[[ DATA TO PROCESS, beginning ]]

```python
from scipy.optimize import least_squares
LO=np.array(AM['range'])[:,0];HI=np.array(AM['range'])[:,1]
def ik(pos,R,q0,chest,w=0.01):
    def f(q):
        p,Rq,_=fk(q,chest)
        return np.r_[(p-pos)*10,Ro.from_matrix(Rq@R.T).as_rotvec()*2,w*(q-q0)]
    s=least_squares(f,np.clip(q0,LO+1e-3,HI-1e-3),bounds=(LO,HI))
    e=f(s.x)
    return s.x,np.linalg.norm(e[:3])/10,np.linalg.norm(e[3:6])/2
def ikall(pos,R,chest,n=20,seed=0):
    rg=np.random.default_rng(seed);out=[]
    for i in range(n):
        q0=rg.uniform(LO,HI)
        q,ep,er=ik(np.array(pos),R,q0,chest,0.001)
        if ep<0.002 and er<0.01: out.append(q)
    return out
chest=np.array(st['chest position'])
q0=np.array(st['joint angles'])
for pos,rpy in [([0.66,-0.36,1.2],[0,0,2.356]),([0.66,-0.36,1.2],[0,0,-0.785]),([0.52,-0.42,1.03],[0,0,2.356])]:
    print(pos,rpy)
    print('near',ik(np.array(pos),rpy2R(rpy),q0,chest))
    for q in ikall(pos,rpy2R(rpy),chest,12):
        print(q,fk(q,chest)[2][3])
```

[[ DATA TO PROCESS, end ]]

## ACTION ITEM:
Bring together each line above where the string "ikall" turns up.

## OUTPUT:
def ikall(pos,R,chest,n=20,seed=0):
    for q in ikall(pos,rpy2R(rpy),chest,12):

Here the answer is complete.